Je pense que la transition stimulera l’innovation tout au long de la chaîne de valeur, laissant plus de place à la collaboration entre les industries. En prenant l’exemple de l’automobile, Volvo et SSAB collaborent pour construire le premier véhicule au monde en acier sans fossile (HYBRIT), qui à son tour est une collaboration SSAB avec LKAB (société minière) et Vattenfall (société de services publics).1 Naturellement, toutes ces parties de la chaîne de valeur peuvent avoir besoin d’investissements qui nécessitent des solutions de financement de la transition environnementale et sociale.
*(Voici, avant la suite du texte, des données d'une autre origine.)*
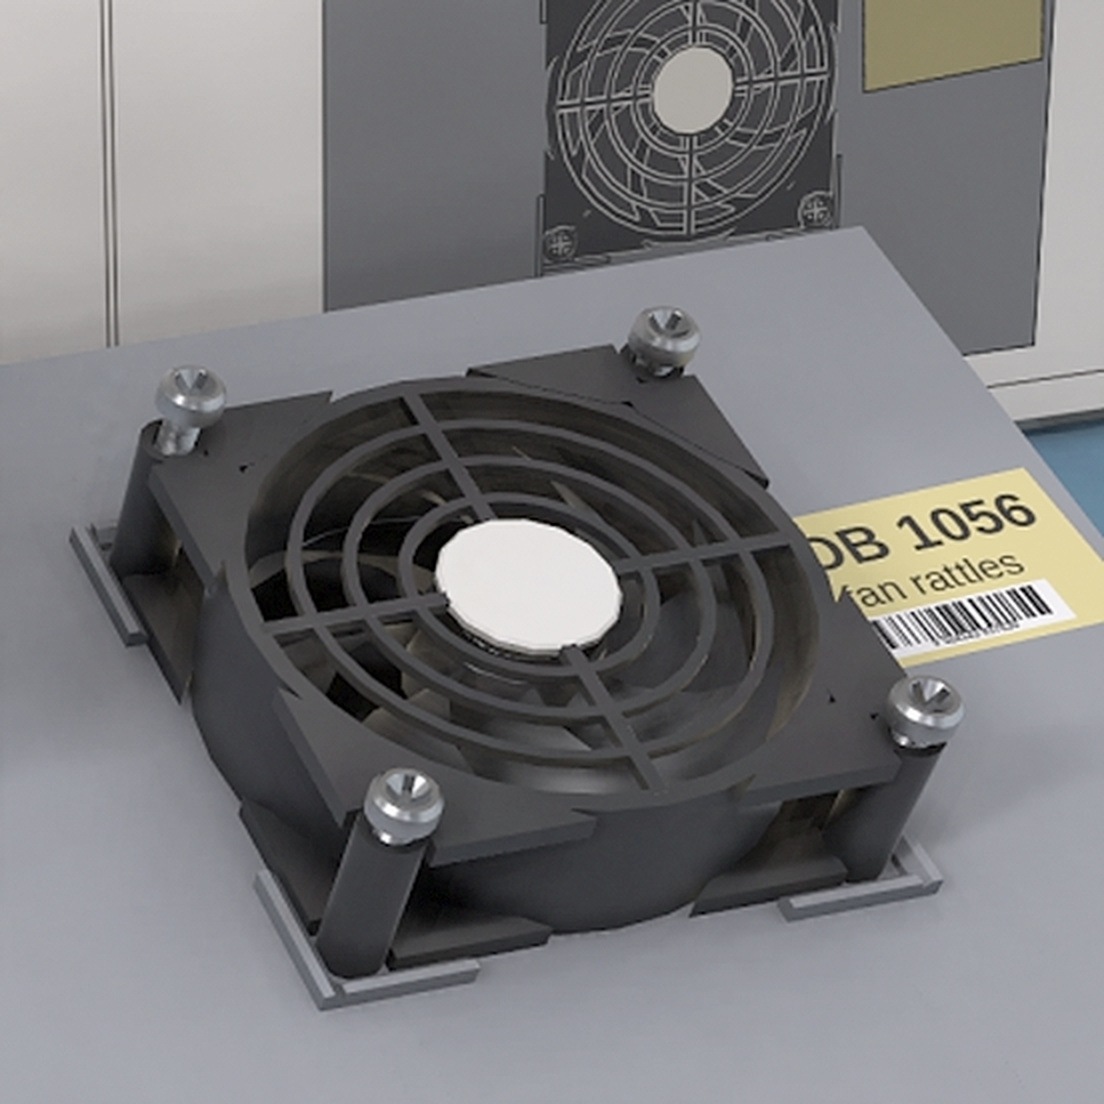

L’exécution sera la clé du succès.

W.Mc: Quels instruments financiers pourraient contribuer au succès de l’exécution?

JE : Les prêts et obligations liés au développement durable se développent rapidement, mais je pense que davantage de produits ou de façons innovantes de déployer les mêmes produits sont nécessaires.
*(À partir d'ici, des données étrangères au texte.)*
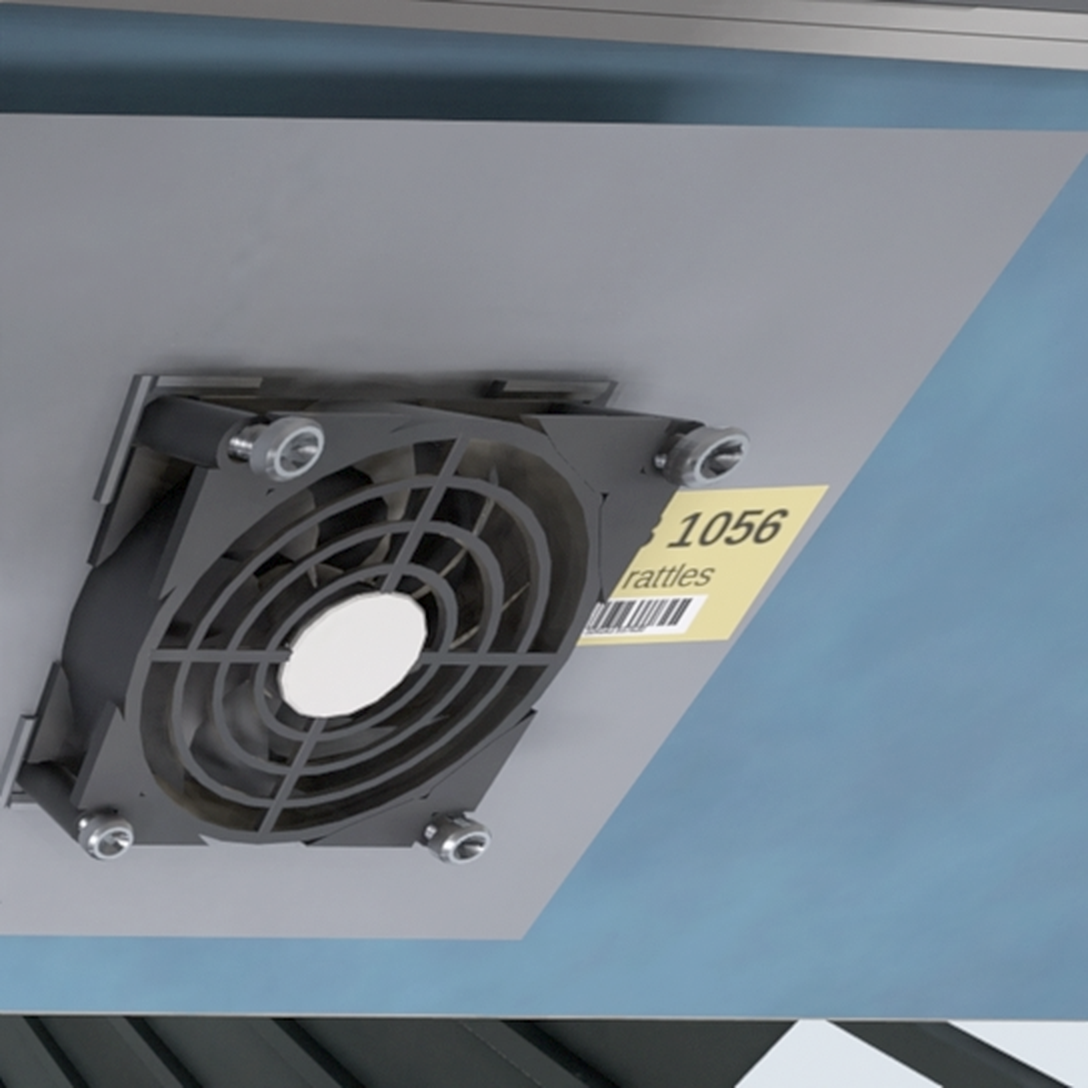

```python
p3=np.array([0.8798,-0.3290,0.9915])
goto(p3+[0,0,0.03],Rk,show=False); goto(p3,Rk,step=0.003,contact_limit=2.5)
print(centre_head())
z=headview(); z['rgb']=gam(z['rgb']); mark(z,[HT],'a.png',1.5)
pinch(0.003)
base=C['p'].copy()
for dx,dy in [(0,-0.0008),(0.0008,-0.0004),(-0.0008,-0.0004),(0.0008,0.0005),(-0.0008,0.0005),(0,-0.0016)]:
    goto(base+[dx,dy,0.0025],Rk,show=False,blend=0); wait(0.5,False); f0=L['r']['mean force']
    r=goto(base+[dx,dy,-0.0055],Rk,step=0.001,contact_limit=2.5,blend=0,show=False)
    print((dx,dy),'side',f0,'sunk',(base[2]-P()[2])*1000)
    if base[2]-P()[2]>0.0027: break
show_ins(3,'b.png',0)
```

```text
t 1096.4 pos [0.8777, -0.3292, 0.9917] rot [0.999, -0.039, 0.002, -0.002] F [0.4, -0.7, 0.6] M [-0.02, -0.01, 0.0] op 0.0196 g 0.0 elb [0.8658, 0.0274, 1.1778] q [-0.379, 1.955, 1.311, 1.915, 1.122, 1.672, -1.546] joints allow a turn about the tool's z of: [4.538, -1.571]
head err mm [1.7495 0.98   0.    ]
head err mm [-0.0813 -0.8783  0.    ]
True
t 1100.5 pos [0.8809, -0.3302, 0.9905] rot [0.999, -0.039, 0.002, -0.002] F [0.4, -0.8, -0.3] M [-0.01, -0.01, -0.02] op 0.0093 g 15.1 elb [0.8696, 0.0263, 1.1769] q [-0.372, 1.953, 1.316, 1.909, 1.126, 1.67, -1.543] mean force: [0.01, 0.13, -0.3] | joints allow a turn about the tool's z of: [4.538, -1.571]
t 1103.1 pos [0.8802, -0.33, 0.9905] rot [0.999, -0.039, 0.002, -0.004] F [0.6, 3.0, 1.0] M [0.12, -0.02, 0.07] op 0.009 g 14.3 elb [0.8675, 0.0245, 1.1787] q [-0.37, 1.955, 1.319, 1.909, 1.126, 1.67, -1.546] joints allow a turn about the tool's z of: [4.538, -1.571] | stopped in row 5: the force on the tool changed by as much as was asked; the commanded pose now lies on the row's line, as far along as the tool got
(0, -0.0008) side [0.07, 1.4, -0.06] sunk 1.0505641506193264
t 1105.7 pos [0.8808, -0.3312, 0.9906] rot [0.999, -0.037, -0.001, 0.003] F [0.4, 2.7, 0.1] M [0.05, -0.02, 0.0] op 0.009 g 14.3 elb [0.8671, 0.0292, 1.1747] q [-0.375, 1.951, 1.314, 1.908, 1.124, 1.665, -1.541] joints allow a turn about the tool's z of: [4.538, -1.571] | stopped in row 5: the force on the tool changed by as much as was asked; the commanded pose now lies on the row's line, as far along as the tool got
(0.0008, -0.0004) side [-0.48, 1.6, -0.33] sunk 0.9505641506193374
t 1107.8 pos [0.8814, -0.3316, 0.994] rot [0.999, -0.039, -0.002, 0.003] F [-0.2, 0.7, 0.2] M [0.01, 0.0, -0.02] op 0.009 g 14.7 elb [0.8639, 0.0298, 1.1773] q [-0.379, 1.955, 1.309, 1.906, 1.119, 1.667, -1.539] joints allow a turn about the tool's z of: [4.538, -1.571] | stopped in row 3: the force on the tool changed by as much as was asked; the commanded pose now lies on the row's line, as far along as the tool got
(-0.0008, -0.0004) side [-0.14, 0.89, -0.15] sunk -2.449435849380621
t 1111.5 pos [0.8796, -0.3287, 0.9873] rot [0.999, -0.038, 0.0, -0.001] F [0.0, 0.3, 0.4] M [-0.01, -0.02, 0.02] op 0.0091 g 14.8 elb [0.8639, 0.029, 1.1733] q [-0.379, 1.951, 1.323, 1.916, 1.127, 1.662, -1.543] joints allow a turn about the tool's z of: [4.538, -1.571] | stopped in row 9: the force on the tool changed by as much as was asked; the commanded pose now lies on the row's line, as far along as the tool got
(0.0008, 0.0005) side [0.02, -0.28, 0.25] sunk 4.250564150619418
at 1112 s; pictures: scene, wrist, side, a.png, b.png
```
La bonne nouvelle est que la demande de produits durables l’emporte de loin sur l’offre. Les obligations vertes existent maintenant depuis plus de 10 ans et ont dépassé 1.000 milliards de dollars d’obligations cumulées en circulation. Le consensus prédit 5.000 milliards de dollars d’obligations vertes d’ici 2035.

Même si tous les nouveaux projets étaient des projets d’énergies renouvelables, cela ne suffirait pas pour lutter assez rapidement contre le changement climatique. Le besoin d’infrastructures de moyens de transport supplémentaires dans de nombreux pays est un autre frein à la croissance des énergies renouvelables. Jusqu’à présent, les obligations vertes et les produits similaires se sont concentrés sur les nouveaux projets. C’est formidable, mais je crois également que nous devons accélérer la transition des infrastructures déjà existantes et que nous avons donc besoin d’une solution pour remplacer les immobilisations.
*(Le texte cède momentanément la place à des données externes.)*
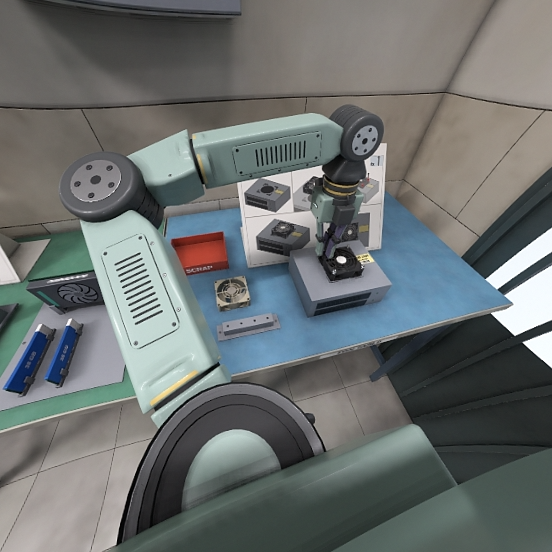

La bonne nouvelle est que le financement de la transition sera probablement la plus grande opportunité de financement compte tenu de l’énorme base d’installations de combustibles fossiles dans le monde entier, nous devons donc attirer beaucoup de capitaux à cette fin.

La règlementation pourrait aider à faciliter cette croissance, impliquant l’assainissement et le plafonnement du risque environnemental lors de la fermeture ou du changement de matière première d’une centrale électrique au charbon. Les subventions et autres aides (par exemple, les garanties de prêt) pour les nouvelles technologies, les garanties de crédit à l’exportation pour la «technologie verte» ainsi que les crédits d’impôt pourraient tous jouer un rôle.

L’activisme des actionnaires (notamment de la part des propriétaires d’actifs) pourrait également accélérer la vitesse de transition.

Je pense que la transition se réalisera plus rapidement que le consensus actuel.